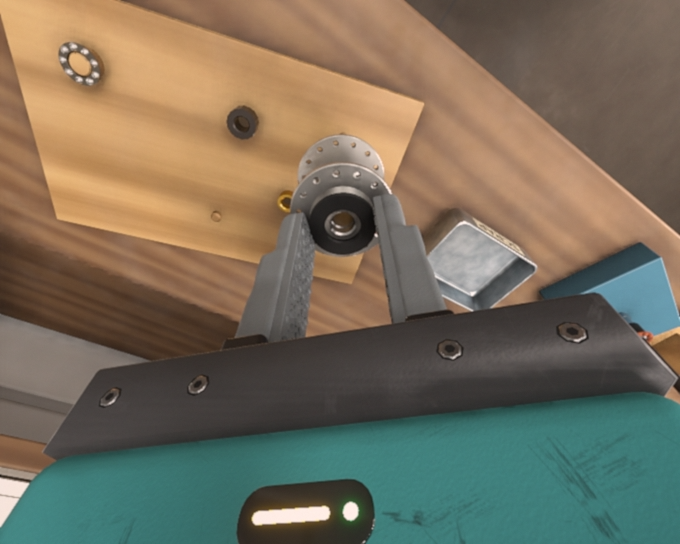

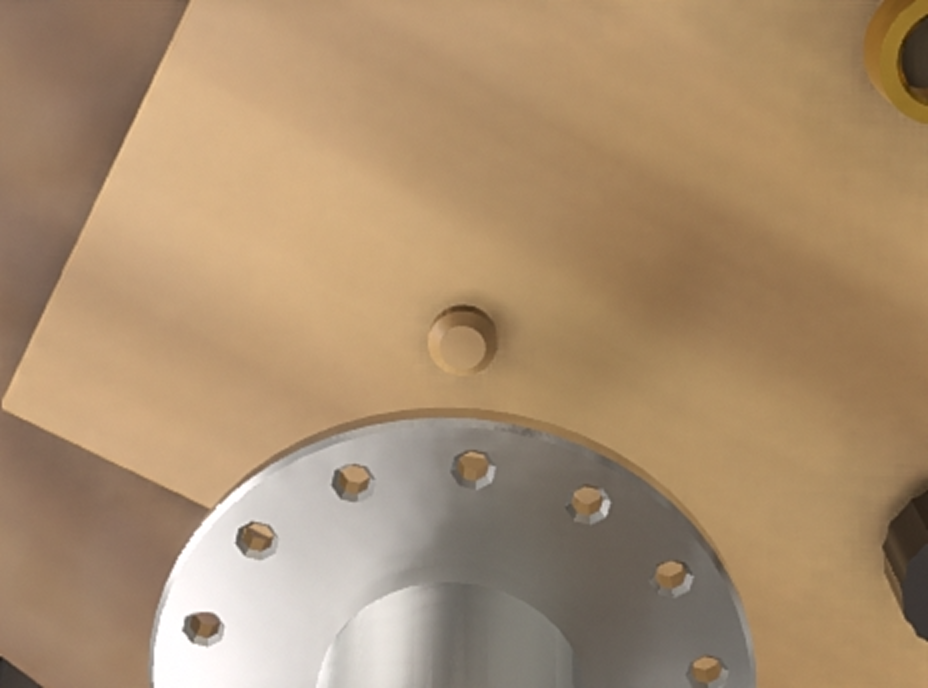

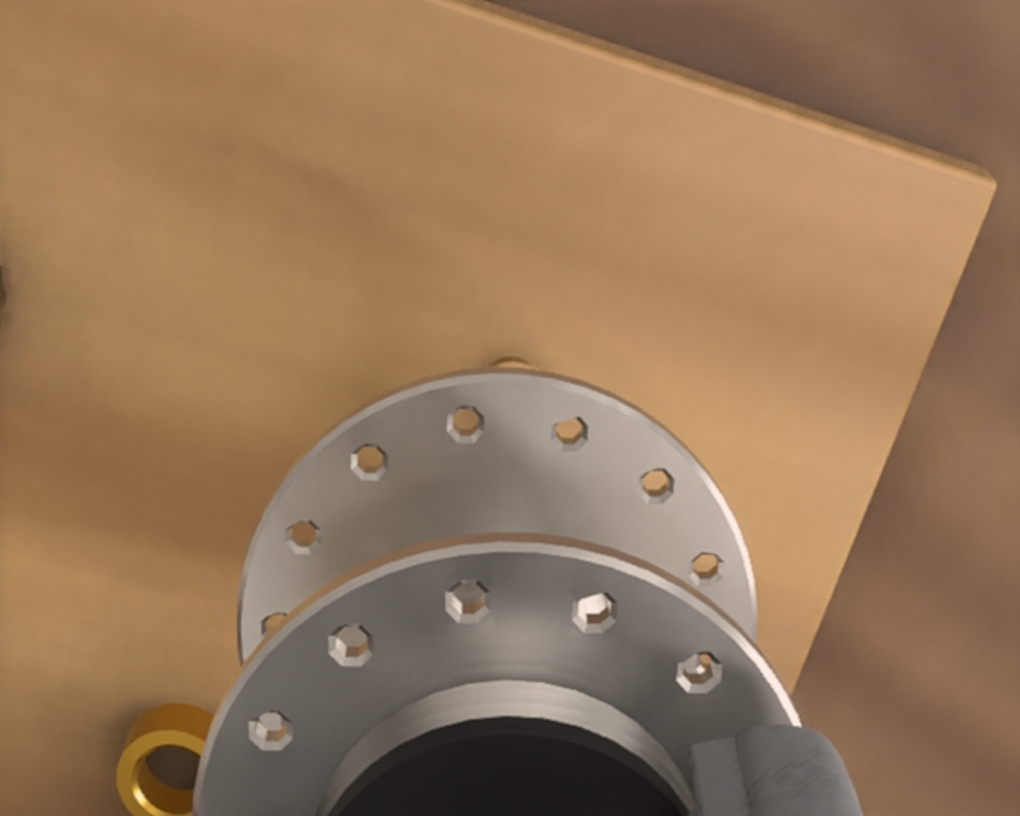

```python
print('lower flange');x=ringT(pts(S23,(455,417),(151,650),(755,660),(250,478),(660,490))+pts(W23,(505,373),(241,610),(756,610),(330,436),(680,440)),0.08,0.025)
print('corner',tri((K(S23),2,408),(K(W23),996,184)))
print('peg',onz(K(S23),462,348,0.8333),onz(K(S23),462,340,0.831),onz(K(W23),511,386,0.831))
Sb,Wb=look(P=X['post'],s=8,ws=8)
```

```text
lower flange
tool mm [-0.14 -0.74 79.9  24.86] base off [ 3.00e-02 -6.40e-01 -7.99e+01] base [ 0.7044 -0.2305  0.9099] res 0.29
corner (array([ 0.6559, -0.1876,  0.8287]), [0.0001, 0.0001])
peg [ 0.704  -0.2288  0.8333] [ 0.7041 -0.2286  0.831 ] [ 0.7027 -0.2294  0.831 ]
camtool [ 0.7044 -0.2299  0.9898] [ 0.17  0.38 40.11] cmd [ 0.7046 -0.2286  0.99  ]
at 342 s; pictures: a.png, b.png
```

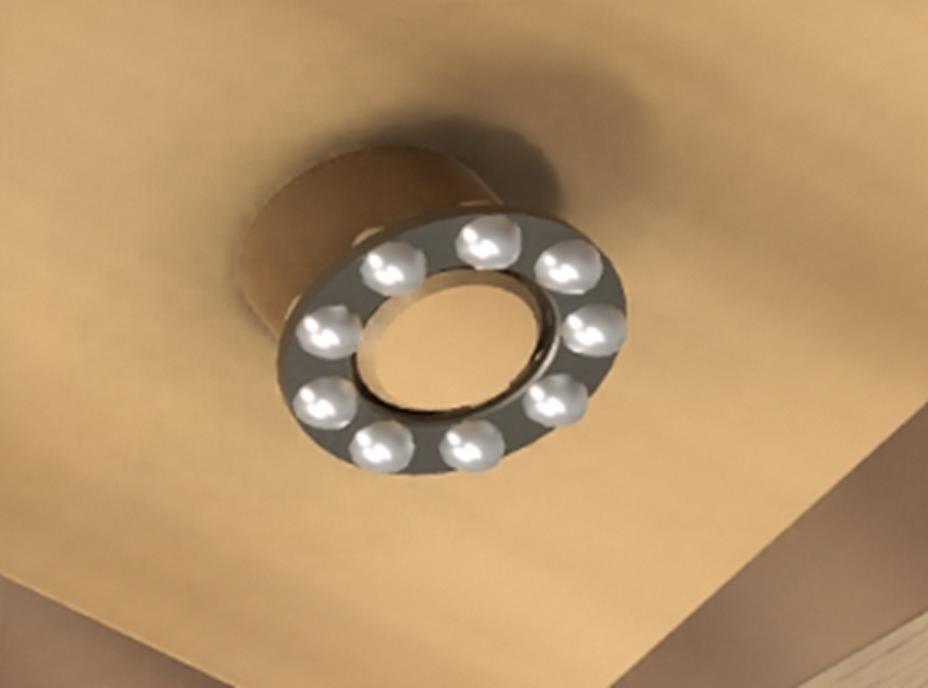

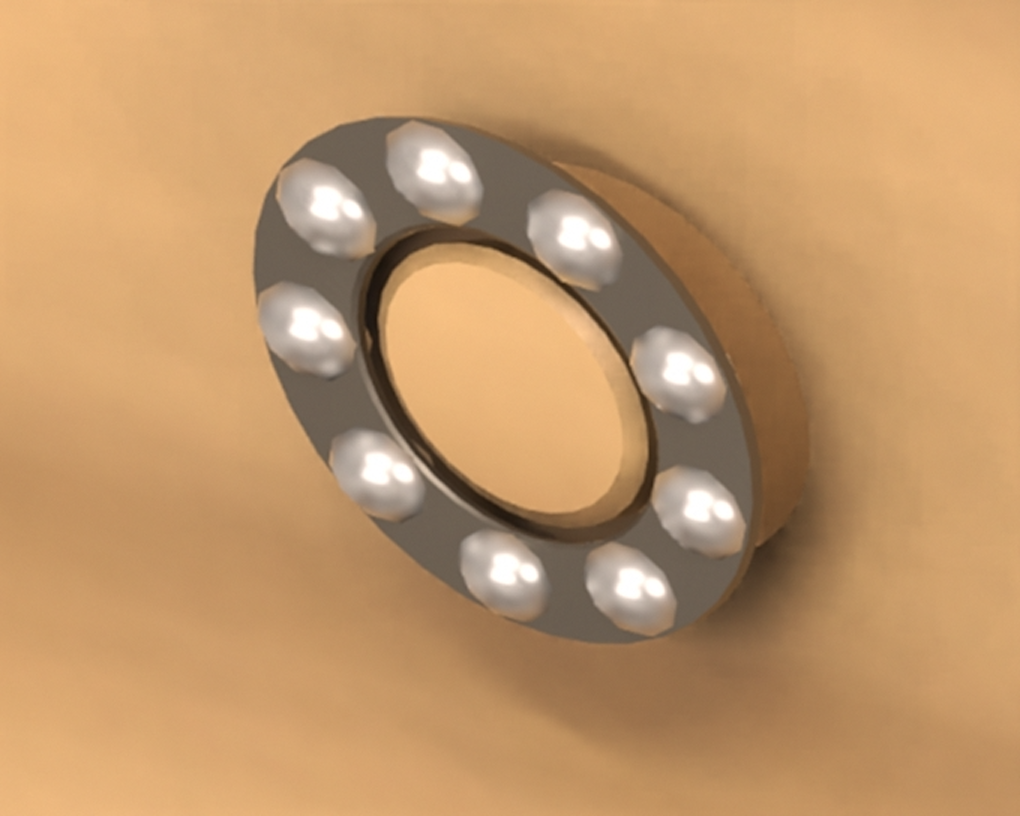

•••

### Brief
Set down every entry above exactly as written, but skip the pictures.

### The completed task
```python
print('lower flange');x=ringT(pts(S23,(455,417),(151,650),(755,660),(250,478),(660,490))+pts(W23,(505,373),(241,610),(756,610),(330,436),(680,440)),0.08,0.025)
print('corner',tri((K(S23),2,408),(K(W23),996,184)))
print('peg',onz(K(S23),462,348,0.8333),onz(K(S23),462,340,0.831),onz(K(W23),511,386,0.831))
Sb,Wb=look(P=X['post'],s=8,ws=8)
```

```text
lower flange
tool mm [-0.14 -0.74 79.9  24.86] base off [ 3.00e-02 -6.40e-01 -7.99e+01] base [ 0.7044 -0.2305  0.9099] res 0.29
corner (array([ 0.6559, -0.1876,  0.8287]), [0.0001, 0.0001])
peg [ 0.704  -0.2288  0.8333] [ 0.7041 -0.2286  0.831 ] [ 0.7027 -0.2294  0.831 ]
camtool [ 0.7044 -0.2299  0.9898] [ 0.17  0.38 40.11] cmd [ 0.7046 -0.2286  0.99  ]
at 342 s; pictures: a.png, b.png
```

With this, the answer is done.